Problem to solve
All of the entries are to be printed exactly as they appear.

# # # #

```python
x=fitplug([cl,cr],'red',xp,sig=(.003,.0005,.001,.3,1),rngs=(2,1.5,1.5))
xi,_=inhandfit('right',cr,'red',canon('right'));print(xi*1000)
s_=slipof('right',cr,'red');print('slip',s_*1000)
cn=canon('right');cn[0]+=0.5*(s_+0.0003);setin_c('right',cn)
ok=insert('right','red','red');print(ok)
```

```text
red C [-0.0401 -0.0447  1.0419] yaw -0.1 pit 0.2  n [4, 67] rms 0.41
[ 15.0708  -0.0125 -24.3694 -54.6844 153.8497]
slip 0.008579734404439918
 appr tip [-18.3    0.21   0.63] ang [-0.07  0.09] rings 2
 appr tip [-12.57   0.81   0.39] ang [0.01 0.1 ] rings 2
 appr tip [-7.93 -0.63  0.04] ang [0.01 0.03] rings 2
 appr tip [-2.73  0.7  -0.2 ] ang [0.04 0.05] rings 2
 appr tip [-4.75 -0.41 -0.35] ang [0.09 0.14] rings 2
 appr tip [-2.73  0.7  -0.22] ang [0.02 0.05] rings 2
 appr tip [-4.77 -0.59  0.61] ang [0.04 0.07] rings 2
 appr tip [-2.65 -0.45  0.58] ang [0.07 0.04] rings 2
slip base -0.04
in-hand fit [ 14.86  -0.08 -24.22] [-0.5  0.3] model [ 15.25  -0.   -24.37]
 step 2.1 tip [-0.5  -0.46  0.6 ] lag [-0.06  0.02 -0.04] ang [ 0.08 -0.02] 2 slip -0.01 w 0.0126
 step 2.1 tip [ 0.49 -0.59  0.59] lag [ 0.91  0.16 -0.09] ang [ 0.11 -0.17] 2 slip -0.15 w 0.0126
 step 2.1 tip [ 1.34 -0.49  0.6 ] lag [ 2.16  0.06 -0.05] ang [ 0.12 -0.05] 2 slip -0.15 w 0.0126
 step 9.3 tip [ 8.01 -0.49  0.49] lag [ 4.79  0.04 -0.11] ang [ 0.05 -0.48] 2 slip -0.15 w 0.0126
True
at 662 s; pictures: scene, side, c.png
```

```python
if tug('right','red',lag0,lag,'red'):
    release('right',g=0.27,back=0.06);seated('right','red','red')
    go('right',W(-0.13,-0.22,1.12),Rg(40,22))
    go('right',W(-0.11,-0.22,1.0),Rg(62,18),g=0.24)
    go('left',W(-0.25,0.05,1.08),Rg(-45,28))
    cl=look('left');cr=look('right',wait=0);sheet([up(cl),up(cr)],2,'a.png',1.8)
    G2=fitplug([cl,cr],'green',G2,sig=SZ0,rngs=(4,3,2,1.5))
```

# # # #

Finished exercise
```python
x=fitplug([cl,cr],'red',xp,sig=(.003,.0005,.001,.3,1),rngs=(2,1.5,1.5))
xi,_=inhandfit('right',cr,'red',canon('right'));print(xi*1000)
s_=slipof('right',cr,'red');print('slip',s_*1000)
cn=canon('right');cn[0]+=0.5*(s_+0.0003);setin_c('right',cn)
ok=insert('right','red','red');print(ok)
```

```text
red C [-0.0401 -0.0447  1.0419] yaw -0.1 pit 0.2  n [4, 67] rms 0.41
[ 15.0708  -0.0125 -24.3694 -54.6844 153.8497]
slip 0.008579734404439918
 appr tip [-18.3    0.21   0.63] ang [-0.07  0.09] rings 2
 appr tip [-12.57   0.81   0.39] ang [0.01 0.1 ] rings 2
 appr tip [-7.93 -0.63  0.04] ang [0.01 0.03] rings 2
 appr tip [-2.73  0.7  -0.2 ] ang [0.04 0.05] rings 2
 appr tip [-4.75 -0.41 -0.35] ang [0.09 0.14] rings 2
 appr tip [-2.73  0.7  -0.22] ang [0.02 0.05] rings 2
 appr tip [-4.77 -0.59  0.61] ang [0.04 0.07] rings 2
 appr tip [-2.65 -0.45  0.58] ang [0.07 0.04] rings 2
slip base -0.04
in-hand fit [ 14.86  -0.08 -24.22] [-0.5  0.3] model [ 15.25  -0.   -24.37]
 step 2.1 tip [-0.5  -0.46  0.6 ] lag [-0.06  0.02 -0.04] ang [ 0.08 -0.02] 2 slip -0.01 w 0.0126
 step 2.1 tip [ 0.49 -0.59  0.59] lag [ 0.91  0.16 -0.09] ang [ 0.11 -0.17] 2 slip -0.15 w 0.0126
 step 2.1 tip [ 1.34 -0.49  0.6 ] lag [ 2.16  0.06 -0.05] ang [ 0.12 -0.05] 2 slip -0.15 w 0.0126
 step 9.3 tip [ 8.01 -0.49  0.49] lag [ 4.79  0.04 -0.11] ang [ 0.05 -0.48] 2 slip -0.15 w 0.0126
True
at 662 s; pictures: scene, side, c.png
```

```python
if tug('right','red',lag0,lag,'red'):
    release('right',g=0.27,back=0.06);seated('right','red','red')
    go('right',W(-0.13,-0.22,1.12),Rg(40,22))
    go('right',W(-0.11,-0.22,1.0),Rg(62,18),g=0.24)
    go('left',W(-0.25,0.05,1.08),Rg(-45,28))
    cl=look('left');cr=look('right',wait=0);sheet([up(cl),up(cr)],2,'a.png',1.8)
    G2=fitplug([cl,cr],'green',G2,sig=SZ0,rngs=(4,3,2,1.5))
```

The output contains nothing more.